Uber tax fighter Grover Norquist and Kelsey A. Zahourek, of the Property Rights Alliance, call out broadcasters for using the word “tax” to describe the royalties musicians and record labels are seeking from radio stations for playing their songs over the air.
They give support to the idea of the Performance Rights Act but not the means. They argue that musicians should be entitled to compensation when their songs are played on the radio. They just don’t think that the government should be the one to mandate it, and that the market should work it out.

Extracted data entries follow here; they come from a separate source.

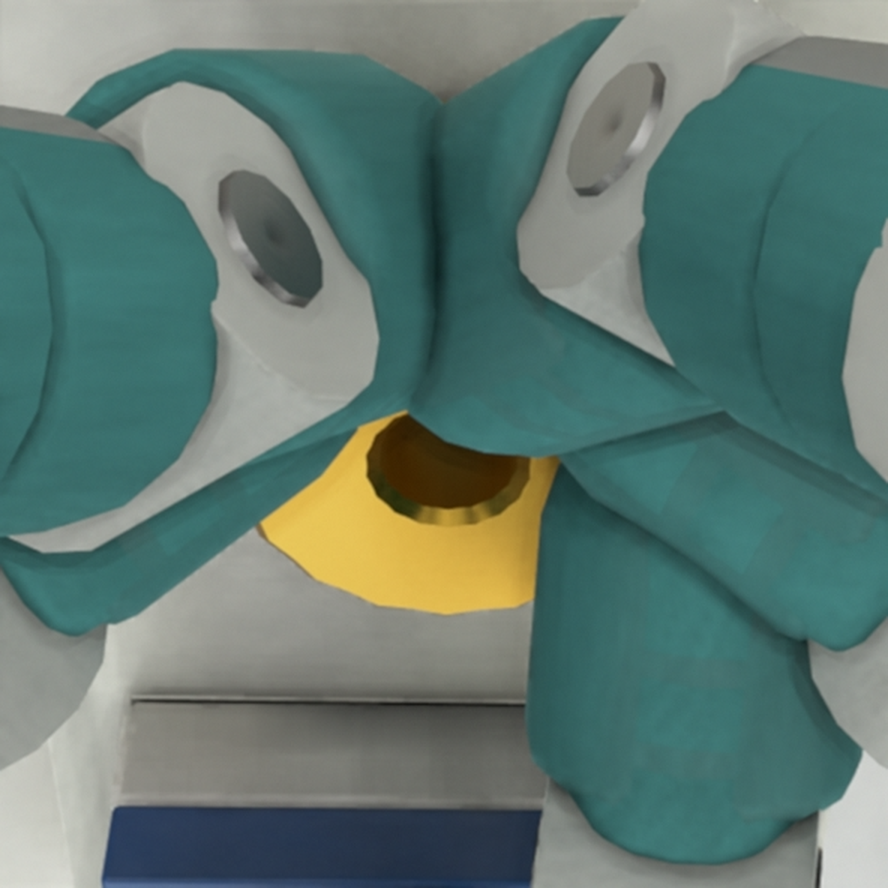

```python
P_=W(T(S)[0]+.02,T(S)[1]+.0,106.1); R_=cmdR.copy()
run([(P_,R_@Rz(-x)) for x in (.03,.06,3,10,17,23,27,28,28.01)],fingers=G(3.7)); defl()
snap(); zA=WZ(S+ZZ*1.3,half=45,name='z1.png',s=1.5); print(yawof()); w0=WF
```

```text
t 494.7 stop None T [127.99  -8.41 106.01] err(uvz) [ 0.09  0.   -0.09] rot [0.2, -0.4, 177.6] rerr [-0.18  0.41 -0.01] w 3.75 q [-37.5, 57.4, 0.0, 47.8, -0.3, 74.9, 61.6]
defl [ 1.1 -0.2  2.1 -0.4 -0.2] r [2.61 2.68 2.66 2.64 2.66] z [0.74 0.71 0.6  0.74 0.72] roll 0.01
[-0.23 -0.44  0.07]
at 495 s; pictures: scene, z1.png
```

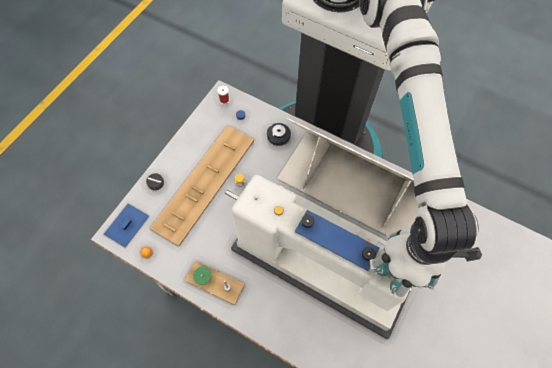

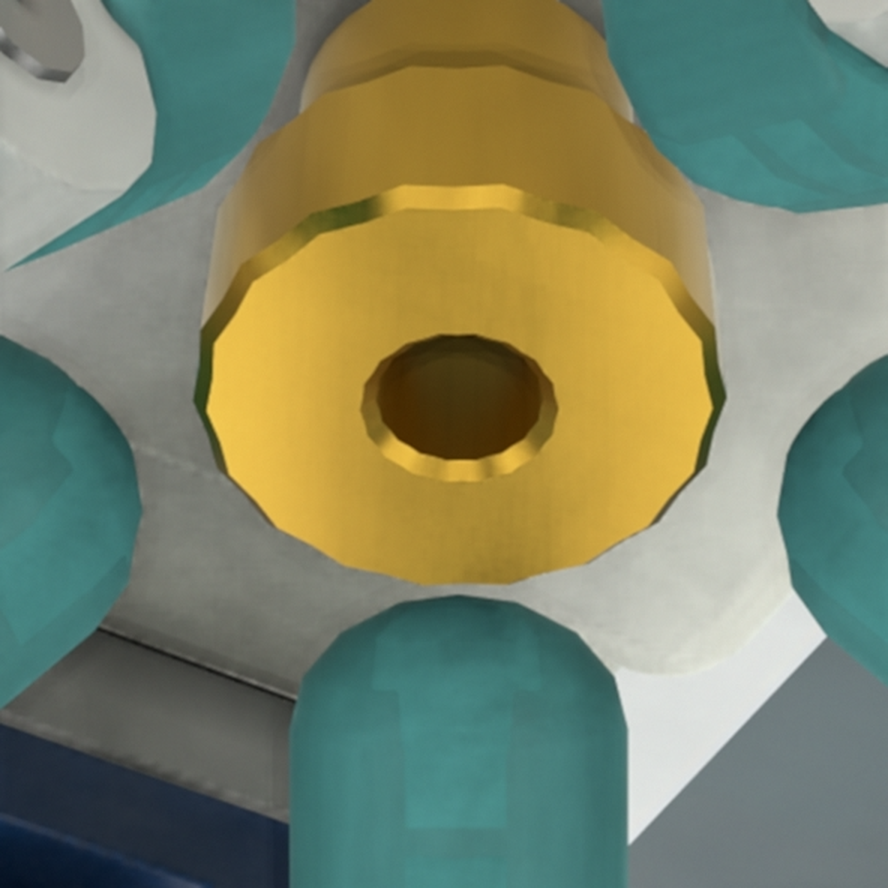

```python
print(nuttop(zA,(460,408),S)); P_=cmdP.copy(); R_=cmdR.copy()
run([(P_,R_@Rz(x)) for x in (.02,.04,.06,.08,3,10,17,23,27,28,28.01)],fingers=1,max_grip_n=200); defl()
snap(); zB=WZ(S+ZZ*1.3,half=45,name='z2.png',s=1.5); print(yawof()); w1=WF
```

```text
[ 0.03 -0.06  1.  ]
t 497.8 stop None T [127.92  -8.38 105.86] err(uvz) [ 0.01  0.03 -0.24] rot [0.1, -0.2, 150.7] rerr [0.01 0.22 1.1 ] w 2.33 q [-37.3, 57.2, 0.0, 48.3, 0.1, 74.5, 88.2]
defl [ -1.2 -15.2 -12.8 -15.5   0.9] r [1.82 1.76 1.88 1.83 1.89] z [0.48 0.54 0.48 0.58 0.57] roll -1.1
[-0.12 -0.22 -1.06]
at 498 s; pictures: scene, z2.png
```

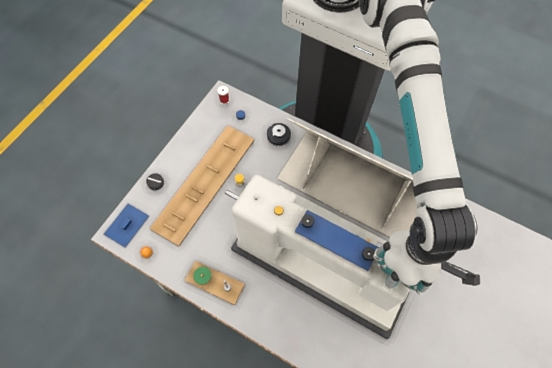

They write in Roll Call, “Just as dishonest as calling a tax a fee or fine, so too is it wrong to
apply the word “tax” to a royalty payment. Creating the negative
perception that this legislation creates a new tax may be convenient in
the short term and assist opponents in gaining political support; in the
long run it is incredibly unhelpful to those who work to reduce the
burden of government on our everyday lives.”

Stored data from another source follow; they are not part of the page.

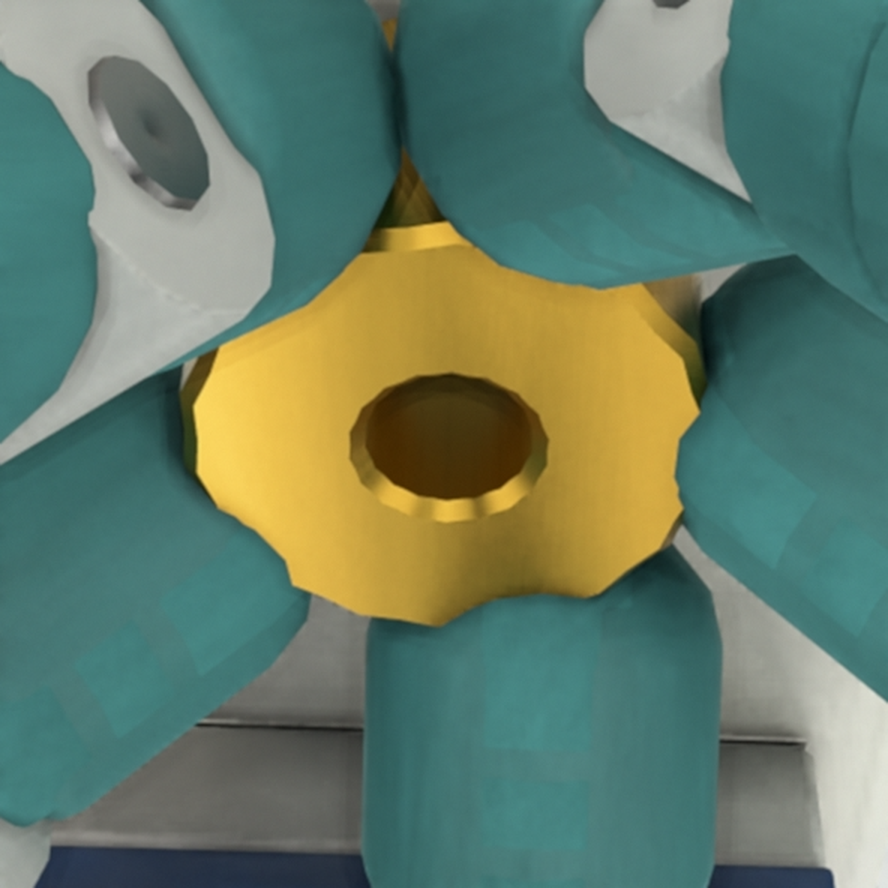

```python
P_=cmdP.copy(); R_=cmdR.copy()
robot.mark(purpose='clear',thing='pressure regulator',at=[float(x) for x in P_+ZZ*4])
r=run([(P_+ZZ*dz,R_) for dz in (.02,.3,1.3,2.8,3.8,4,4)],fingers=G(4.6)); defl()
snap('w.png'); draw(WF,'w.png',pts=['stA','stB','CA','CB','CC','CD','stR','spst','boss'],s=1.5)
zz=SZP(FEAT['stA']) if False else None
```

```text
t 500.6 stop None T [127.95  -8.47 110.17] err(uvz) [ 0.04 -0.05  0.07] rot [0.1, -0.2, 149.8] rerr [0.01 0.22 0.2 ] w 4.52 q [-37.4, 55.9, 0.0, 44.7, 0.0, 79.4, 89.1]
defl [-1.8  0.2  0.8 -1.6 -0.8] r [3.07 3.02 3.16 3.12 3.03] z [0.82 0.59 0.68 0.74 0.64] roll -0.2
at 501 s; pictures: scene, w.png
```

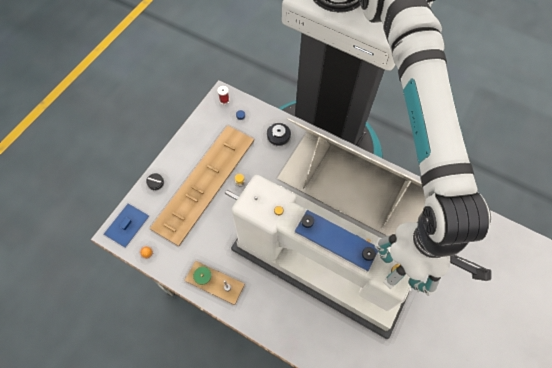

Unlike just about everything on Capitol Hill these days, the debate over the Performance Rights Act crosses party lines. It was supported by President Bush’s administration and is supported by Obama’s. Conservative and liberal lawmakers can be found among the ranks of the supporters as well as its staunch opponents. Both sides claim that this is about jobs, and pushing back against big business. (Monopolistic broadcast groups on one end, greedy record labels on the other). But it’s hard not to see that both camps are struggling with the rapid changes in the marketplace.